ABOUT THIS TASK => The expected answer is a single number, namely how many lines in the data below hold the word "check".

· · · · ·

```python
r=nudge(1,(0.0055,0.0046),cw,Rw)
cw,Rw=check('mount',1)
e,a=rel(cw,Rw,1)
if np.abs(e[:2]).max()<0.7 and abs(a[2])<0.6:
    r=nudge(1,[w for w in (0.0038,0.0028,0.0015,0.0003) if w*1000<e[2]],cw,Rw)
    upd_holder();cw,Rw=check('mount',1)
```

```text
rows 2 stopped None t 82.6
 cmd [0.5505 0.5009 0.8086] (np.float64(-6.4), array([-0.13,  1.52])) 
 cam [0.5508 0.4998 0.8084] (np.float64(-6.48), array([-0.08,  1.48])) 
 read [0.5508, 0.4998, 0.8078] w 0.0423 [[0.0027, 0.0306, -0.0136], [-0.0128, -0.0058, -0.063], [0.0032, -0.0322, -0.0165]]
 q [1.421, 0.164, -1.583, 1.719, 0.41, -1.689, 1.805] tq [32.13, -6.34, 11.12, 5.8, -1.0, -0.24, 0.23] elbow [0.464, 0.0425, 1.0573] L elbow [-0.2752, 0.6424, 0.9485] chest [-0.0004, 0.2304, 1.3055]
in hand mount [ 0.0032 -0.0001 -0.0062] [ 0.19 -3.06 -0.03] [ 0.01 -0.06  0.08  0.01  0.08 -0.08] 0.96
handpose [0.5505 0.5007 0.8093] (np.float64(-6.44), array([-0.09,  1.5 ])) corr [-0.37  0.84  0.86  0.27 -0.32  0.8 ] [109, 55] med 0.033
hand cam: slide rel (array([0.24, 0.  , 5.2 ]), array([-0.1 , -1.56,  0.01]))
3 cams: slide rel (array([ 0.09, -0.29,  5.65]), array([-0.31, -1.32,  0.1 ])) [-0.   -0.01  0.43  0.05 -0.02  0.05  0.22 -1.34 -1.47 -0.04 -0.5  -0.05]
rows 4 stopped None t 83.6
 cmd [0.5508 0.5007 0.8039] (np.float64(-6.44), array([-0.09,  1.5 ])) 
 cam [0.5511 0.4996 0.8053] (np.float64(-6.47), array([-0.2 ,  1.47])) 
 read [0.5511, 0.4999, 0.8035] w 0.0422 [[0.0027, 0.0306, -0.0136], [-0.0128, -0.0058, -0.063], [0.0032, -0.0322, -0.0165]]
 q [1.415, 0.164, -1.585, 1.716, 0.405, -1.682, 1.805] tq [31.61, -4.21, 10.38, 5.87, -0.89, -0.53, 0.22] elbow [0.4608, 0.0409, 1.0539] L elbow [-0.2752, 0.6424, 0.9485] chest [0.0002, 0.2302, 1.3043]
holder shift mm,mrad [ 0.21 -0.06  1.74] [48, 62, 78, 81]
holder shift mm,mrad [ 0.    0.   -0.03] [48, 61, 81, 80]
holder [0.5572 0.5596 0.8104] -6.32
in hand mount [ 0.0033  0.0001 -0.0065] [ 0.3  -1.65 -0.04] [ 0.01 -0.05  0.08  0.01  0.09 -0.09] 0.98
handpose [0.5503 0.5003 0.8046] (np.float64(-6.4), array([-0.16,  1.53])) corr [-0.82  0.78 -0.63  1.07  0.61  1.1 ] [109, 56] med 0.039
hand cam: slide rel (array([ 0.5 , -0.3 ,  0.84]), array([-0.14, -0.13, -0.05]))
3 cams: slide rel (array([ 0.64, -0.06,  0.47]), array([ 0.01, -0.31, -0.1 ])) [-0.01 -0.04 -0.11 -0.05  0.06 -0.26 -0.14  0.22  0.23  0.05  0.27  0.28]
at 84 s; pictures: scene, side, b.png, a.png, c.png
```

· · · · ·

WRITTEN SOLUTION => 2